Simulation of Existing Water Distribution Network by using Epanet: A Case Study of Surat City
Kakadiya Shital, S.S.A.S.I.T, Surat, Gujarat, India; Mavani Krunali ,S.S.A.S.I.T, Surat, Gujarat,India; Darshan Mehta ,S.S.A.S.I.T, Surat, Gujarat,India; Vipin Yadav, GEC, Rajkot, Gujarat, India
Elevation, EPANET 2.0, Nodes, Pipe Network, Pressure, Water Supply
Water is the basic need of all living being of world. Demand of water is increase day by day. Water supply system is a system of engineered hydraulic and components which provide water supply. For the development of nation, water distribution network are very important for development of an area as they serve many purposes in addition to provision of water for human consumption.
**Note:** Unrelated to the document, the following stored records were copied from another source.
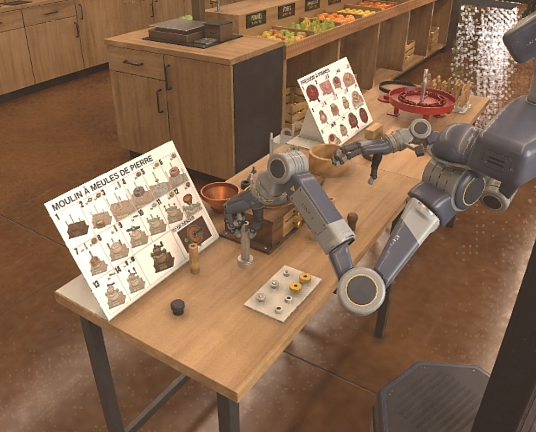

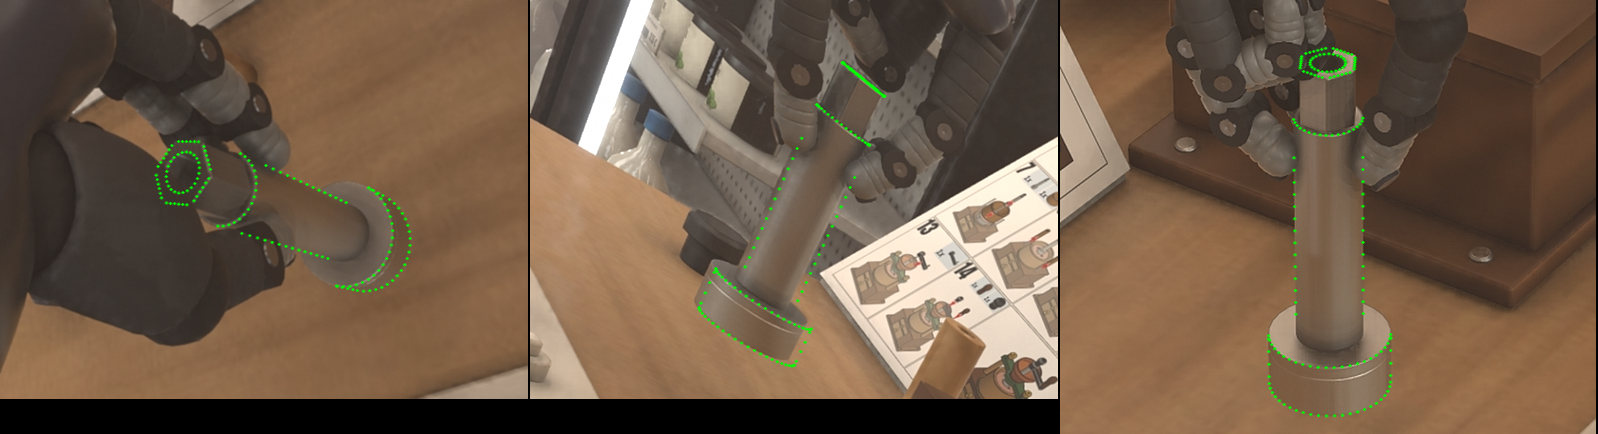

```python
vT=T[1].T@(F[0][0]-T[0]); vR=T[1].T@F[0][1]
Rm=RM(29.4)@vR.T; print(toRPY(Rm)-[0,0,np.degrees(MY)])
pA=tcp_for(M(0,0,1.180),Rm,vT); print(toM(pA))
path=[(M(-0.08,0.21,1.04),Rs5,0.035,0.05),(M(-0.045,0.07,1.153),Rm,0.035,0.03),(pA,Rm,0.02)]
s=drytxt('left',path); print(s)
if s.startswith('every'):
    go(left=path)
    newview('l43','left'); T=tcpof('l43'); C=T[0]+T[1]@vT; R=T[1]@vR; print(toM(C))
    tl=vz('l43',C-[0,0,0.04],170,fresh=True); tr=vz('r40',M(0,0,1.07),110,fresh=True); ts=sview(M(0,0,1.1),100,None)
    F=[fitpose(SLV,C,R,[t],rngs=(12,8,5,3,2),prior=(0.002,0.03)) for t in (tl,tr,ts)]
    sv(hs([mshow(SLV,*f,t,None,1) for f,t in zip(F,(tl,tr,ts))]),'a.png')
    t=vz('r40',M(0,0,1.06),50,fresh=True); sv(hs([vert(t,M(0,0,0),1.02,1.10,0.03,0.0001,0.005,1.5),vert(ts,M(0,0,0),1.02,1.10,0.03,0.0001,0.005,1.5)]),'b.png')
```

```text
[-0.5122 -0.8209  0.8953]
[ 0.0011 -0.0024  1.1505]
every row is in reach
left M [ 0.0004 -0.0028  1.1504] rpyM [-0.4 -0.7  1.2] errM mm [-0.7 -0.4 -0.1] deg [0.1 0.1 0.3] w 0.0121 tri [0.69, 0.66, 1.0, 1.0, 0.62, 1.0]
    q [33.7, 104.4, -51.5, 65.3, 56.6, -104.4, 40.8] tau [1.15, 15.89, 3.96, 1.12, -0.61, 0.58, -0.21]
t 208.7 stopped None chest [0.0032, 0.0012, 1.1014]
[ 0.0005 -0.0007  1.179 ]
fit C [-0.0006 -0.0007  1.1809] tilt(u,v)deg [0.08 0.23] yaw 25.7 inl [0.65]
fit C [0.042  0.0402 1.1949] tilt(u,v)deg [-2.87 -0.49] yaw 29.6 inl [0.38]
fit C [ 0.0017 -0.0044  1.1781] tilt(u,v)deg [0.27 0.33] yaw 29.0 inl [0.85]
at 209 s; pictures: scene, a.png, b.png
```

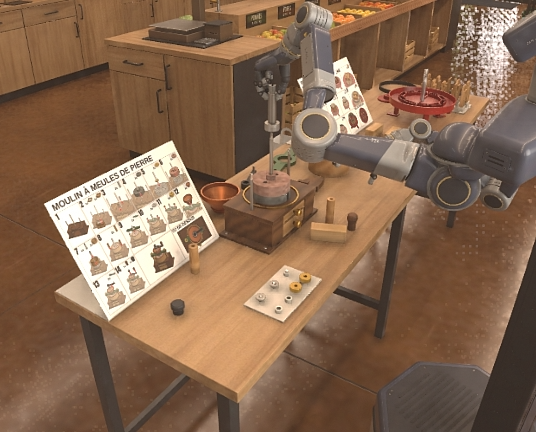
The water distribution network plays a virtual role in preserving and providing desirable life quality to the public, of which reliability of supply is the major component. It is difficult to provide safe water to the rural people in sufficient quantity, quality and at satisfactory pressure head with achieving economy constraint. EPANET software is used to design and analyze the multi village supply system with reference to technical sustainability. EPANET is computer program that performs extended period simulation of hydraulic behavior within pressurized pipe network. The study presents the hydraulic analysis of pipe line network of Punagam area near Surat city using EPANET 2.0. The area has 600.83 Ha area and 2, 22,252 Population (2016). Source supplies water to city by 109 junction having 144 Pipes divided in two different zones. The water from this source is taken via network of pipes to the GSR (Ground Services Reservoir) across the area. The water from these GSR is then pumped to the Adjacent ESRs (Elevated Storage Reservoirs) during the supply hours and water is supply to the area by gravity. Simulation has been carried out for hydraulic parameter such as had pressure and flow rate. The result obtained verified that the pressure at all junction and the flows with their velocities at all pipes are feasible enough to provide adequate water to the network of study area. The findings will help to understand the pipelines system of the study area in a better way. The study also deals with the future demand of the area.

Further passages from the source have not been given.